Although Conceptual Graphs are equivalent to FOL, their graph orientation provides many features that make them especially useful. They express meaning in a form that is logically precise, humanly readable, and computationally tractable. With a direct mapping to language, conceptual graphs serve as an intermediate language for translating computer-oriented formalisms to and from natural languages. With their graphic representation, they serve as a readable, but formal design and specification language.

Moreover, there have new inference facilities. Existential Graphs provide a more simple set of rules to perform deduction. Other kinds of inference are also benefited. Graph structure can be used to implement efficient algorithms to reason with analogy [Leishman89].

Knowledge into Practice

When finally Knowledge Representation is put into practice by applying knowledge representation technologies, two disciplines can be considered: Knowledge Engineering and Knowledge Management.

Knowledge Engineering

It is a terms that refers to Knowledge Representation used for some purpose. Its relation to knowledge representation can be compared to the relation of Mathematics or Physics to Engineering.

Knowledge Management

It is a broad discipline that usually involves Knowledge Representation techniques. It ranges people, organisational processes, business strategies and Information Technologies. Knowledge Management could be defined as the development of best practices to add value to a company through maximum use of the data, information and knowledge within. It should also harness potential knowledge and tacit knowledge, with the intention of converting them into explicit knowledge, to be then made accessible as shareable and re-usable company assets.

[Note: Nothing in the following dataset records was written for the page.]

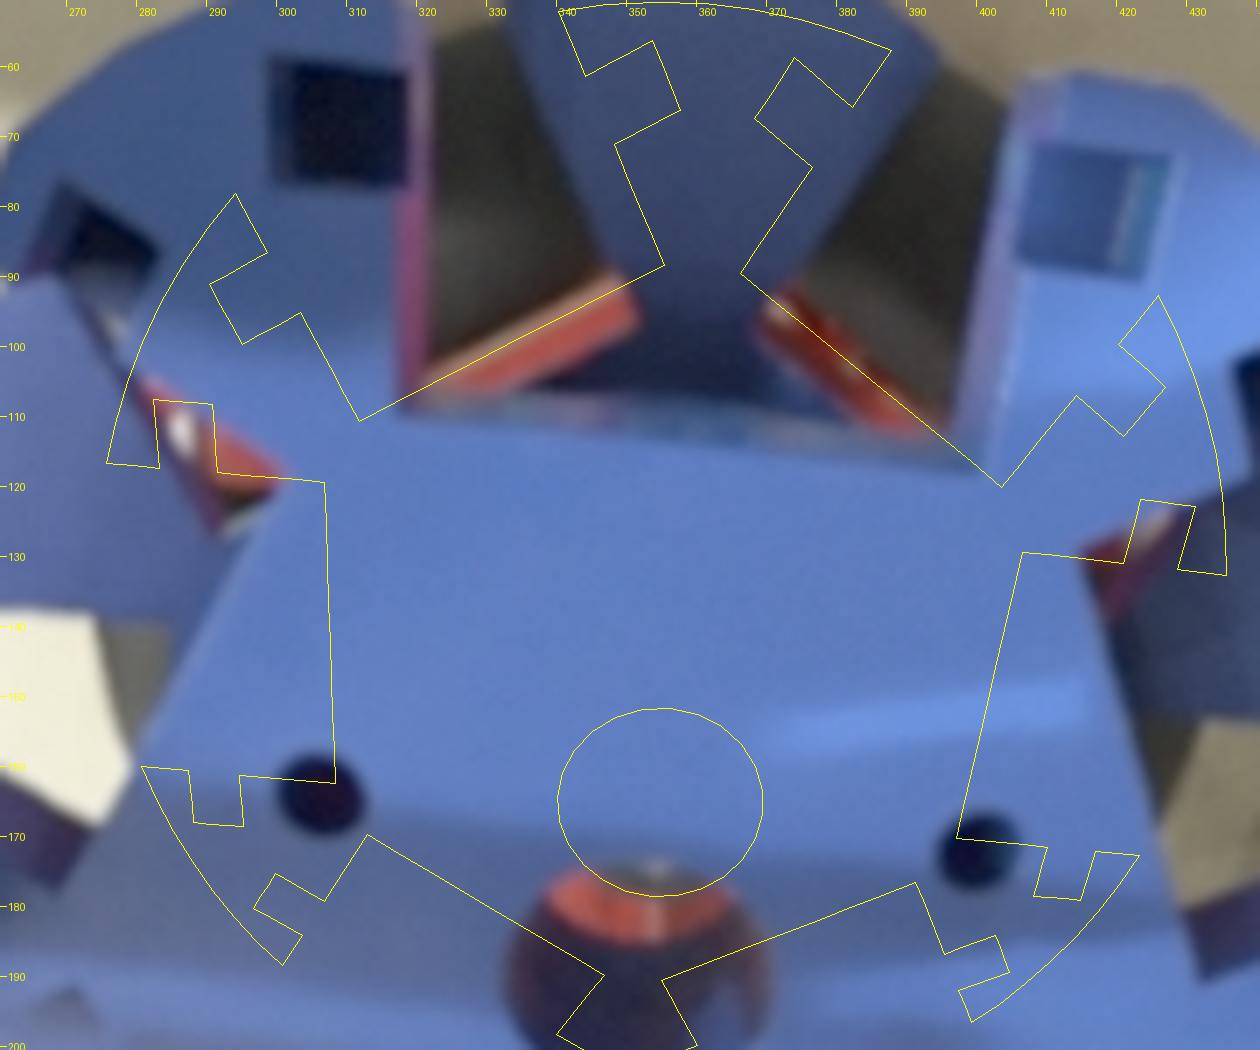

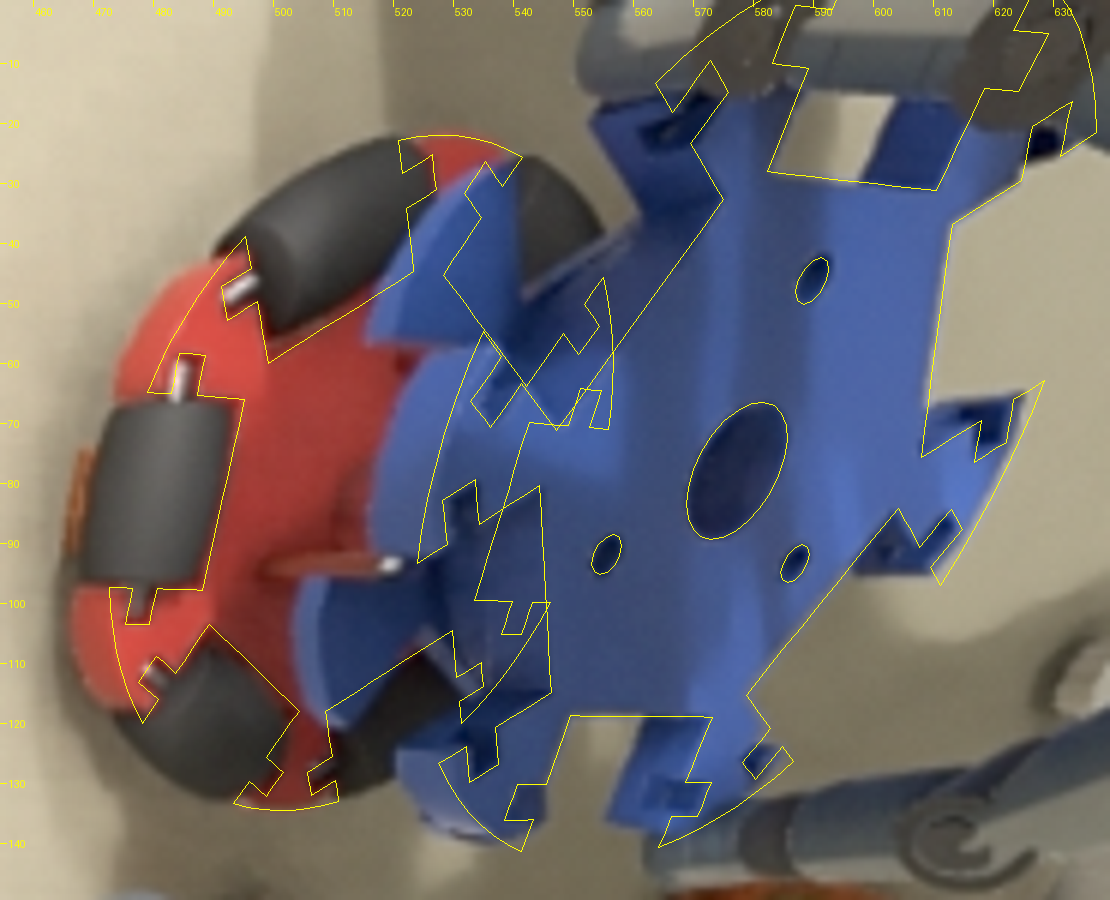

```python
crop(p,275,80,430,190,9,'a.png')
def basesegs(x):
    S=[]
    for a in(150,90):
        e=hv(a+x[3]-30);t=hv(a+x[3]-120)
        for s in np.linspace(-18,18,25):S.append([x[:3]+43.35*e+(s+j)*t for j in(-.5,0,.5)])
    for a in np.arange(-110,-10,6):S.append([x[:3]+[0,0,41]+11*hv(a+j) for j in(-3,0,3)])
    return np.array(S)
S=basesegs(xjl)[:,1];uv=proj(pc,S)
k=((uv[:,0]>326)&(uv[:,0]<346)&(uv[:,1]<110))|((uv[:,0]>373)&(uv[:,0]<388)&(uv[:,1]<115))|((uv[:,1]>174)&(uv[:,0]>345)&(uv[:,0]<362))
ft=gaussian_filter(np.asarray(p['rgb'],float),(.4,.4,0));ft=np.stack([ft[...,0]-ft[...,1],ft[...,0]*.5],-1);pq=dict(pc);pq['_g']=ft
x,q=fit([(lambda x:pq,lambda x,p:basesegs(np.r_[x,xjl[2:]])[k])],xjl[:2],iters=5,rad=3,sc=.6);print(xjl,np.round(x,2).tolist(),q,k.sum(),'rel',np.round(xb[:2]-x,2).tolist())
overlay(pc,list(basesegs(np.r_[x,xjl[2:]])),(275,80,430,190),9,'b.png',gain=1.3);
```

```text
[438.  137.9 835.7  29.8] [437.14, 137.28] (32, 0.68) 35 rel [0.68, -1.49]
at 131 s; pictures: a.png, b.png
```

Information Systems process information without engaging the users. Knowledge Management Systems help users understand information and, contrary to Information Systems, they include users perspective, i.e. the relation between the piece of information and users knowledge. This includes the situation where the user develops the information need and the analysis of the usage of the same information once it has been obtained and interpreted by the user [Alavi01].